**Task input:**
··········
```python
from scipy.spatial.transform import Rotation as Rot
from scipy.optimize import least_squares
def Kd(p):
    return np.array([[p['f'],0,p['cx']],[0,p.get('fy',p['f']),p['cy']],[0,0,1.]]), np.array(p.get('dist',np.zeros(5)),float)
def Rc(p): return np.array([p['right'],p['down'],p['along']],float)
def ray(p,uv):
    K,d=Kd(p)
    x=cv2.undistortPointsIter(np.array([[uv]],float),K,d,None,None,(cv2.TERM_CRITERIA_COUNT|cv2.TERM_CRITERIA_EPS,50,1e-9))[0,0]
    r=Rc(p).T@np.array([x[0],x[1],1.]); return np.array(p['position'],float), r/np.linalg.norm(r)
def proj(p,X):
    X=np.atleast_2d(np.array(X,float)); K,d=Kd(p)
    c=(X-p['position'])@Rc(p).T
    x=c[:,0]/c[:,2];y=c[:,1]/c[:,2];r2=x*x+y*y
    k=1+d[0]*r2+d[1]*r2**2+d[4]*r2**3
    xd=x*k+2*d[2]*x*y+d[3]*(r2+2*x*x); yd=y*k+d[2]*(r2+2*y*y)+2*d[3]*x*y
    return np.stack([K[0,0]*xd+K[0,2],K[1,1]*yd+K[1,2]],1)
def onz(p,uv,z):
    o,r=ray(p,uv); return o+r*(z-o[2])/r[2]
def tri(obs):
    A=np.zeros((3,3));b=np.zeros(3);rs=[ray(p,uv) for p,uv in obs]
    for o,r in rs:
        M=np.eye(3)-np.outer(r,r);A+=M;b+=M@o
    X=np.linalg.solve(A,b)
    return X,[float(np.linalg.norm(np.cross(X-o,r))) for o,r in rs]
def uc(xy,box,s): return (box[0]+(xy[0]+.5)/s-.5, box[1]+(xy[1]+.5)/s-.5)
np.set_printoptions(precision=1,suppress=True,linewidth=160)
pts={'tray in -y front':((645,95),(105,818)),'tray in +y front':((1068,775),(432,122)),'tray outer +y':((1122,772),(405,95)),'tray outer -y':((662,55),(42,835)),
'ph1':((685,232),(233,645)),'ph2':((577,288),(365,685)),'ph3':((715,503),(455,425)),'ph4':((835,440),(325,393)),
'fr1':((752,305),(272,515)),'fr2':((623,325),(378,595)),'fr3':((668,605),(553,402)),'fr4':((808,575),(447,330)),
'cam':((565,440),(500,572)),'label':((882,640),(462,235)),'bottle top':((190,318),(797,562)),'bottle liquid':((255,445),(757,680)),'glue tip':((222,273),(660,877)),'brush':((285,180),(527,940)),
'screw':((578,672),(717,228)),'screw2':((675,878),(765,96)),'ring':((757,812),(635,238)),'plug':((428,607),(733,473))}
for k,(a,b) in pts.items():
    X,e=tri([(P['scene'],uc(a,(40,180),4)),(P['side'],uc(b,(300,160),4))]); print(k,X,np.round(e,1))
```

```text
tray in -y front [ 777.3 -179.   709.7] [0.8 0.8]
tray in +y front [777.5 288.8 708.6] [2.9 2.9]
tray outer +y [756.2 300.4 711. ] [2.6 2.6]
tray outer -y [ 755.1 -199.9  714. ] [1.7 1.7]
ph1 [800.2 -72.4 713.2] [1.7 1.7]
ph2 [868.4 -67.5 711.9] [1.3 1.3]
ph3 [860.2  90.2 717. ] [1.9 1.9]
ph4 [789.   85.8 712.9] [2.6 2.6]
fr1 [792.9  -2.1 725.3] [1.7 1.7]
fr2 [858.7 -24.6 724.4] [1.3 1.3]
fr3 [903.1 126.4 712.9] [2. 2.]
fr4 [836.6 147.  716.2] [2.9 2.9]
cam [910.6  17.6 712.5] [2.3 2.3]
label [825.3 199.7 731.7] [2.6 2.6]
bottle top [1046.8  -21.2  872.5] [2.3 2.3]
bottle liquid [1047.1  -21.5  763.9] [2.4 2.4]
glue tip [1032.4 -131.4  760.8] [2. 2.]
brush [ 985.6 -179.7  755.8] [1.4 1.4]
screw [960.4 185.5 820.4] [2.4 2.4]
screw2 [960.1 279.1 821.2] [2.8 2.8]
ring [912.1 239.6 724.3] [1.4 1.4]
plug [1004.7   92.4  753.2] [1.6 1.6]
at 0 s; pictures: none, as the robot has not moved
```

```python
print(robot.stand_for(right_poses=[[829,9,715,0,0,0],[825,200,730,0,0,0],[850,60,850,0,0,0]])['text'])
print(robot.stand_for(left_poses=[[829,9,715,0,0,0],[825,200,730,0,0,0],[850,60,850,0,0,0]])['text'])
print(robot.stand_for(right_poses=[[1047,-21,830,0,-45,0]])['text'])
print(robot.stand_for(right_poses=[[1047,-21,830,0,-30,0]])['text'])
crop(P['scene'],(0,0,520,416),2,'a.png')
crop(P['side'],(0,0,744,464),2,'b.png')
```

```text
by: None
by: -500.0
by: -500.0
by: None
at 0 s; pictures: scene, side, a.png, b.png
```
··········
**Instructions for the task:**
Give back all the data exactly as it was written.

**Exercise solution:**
```python
from scipy.spatial.transform import Rotation as Rot
from scipy.optimize import least_squares
def Kd(p):
    return np.array([[p['f'],0,p['cx']],[0,p.get('fy',p['f']),p['cy']],[0,0,1.]]), np.array(p.get('dist',np.zeros(5)),float)
def Rc(p): return np.array([p['right'],p['down'],p['along']],float)
def ray(p,uv):
    K,d=Kd(p)
    x=cv2.undistortPointsIter(np.array([[uv]],float),K,d,None,None,(cv2.TERM_CRITERIA_COUNT|cv2.TERM_CRITERIA_EPS,50,1e-9))[0,0]
    r=Rc(p).T@np.array([x[0],x[1],1.]); return np.array(p['position'],float), r/np.linalg.norm(r)
def proj(p,X):
    X=np.atleast_2d(np.array(X,float)); K,d=Kd(p)
    c=(X-p['position'])@Rc(p).T
    x=c[:,0]/c[:,2];y=c[:,1]/c[:,2];r2=x*x+y*y
    k=1+d[0]*r2+d[1]*r2**2+d[4]*r2**3
    xd=x*k+2*d[2]*x*y+d[3]*(r2+2*x*x); yd=y*k+d[2]*(r2+2*y*y)+2*d[3]*x*y
    return np.stack([K[0,0]*xd+K[0,2],K[1,1]*yd+K[1,2]],1)
def onz(p,uv,z):
    o,r=ray(p,uv); return o+r*(z-o[2])/r[2]
def tri(obs):
    A=np.zeros((3,3));b=np.zeros(3);rs=[ray(p,uv) for p,uv in obs]
    for o,r in rs:
        M=np.eye(3)-np.outer(r,r);A+=M;b+=M@o
    X=np.linalg.solve(A,b)
    return X,[float(np.linalg.norm(np.cross(X-o,r))) for o,r in rs]
def uc(xy,box,s): return (box[0]+(xy[0]+.5)/s-.5, box[1]+(xy[1]+.5)/s-.5)
np.set_printoptions(precision=1,suppress=True,linewidth=160)
pts={'tray in -y front':((645,95),(105,818)),'tray in +y front':((1068,775),(432,122)),'tray outer +y':((1122,772),(405,95)),'tray outer -y':((662,55),(42,835)),
'ph1':((685,232),(233,645)),'ph2':((577,288),(365,685)),'ph3':((715,503),(455,425)),'ph4':((835,440),(325,393)),
'fr1':((752,305),(272,515)),'fr2':((623,325),(378,595)),'fr3':((668,605),(553,402)),'fr4':((808,575),(447,330)),
'cam':((565,440),(500,572)),'label':((882,640),(462,235)),'bottle top':((190,318),(797,562)),'bottle liquid':((255,445),(757,680)),'glue tip':((222,273),(660,877)),'brush':((285,180),(527,940)),
'screw':((578,672),(717,228)),'screw2':((675,878),(765,96)),'ring':((757,812),(635,238)),'plug':((428,607),(733,473))}
for k,(a,b) in pts.items():
    X,e=tri([(P['scene'],uc(a,(40,180),4)),(P['side'],uc(b,(300,160),4))]); print(k,X,np.round(e,1))
```

```text
tray in -y front [ 777.3 -179.   709.7] [0.8 0.8]
tray in +y front [777.5 288.8 708.6] [2.9 2.9]
tray outer +y [756.2 300.4 711. ] [2.6 2.6]
tray outer -y [ 755.1 -199.9  714. ] [1.7 1.7]
ph1 [800.2 -72.4 713.2] [1.7 1.7]
ph2 [868.4 -67.5 711.9] [1.3 1.3]
ph3 [860.2  90.2 717. ] [1.9 1.9]
ph4 [789.   85.8 712.9] [2.6 2.6]
fr1 [792.9  -2.1 725.3] [1.7 1.7]
fr2 [858.7 -24.6 724.4] [1.3 1.3]
fr3 [903.1 126.4 712.9] [2. 2.]
fr4 [836.6 147.  716.2] [2.9 2.9]
cam [910.6  17.6 712.5] [2.3 2.3]
label [825.3 199.7 731.7] [2.6 2.6]
bottle top [1046.8  -21.2  872.5] [2.3 2.3]
bottle liquid [1047.1  -21.5  763.9] [2.4 2.4]
glue tip [1032.4 -131.4  760.8] [2. 2.]
brush [ 985.6 -179.7  755.8] [1.4 1.4]
screw [960.4 185.5 820.4] [2.4 2.4]
screw2 [960.1 279.1 821.2] [2.8 2.8]
ring [912.1 239.6 724.3] [1.4 1.4]
plug [1004.7   92.4  753.2] [1.6 1.6]
at 0 s; pictures: none, as the robot has not moved
```

```python
print(robot.stand_for(right_poses=[[829,9,715,0,0,0],[825,200,730,0,0,0],[850,60,850,0,0,0]])['text'])
print(robot.stand_for(left_poses=[[829,9,715,0,0,0],[825,200,730,0,0,0],[850,60,850,0,0,0]])['text'])
print(robot.stand_for(right_poses=[[1047,-21,830,0,-45,0]])['text'])
print(robot.stand_for(right_poses=[[1047,-21,830,0,-30,0]])['text'])
crop(P['scene'],(0,0,520,416),2,'a.png')
crop(P['side'],(0,0,744,464),2,'b.png')
```

```text
by: None
by: -500.0
by: -500.0
by: None
at 0 s; pictures: scene, side, a.png, b.png
```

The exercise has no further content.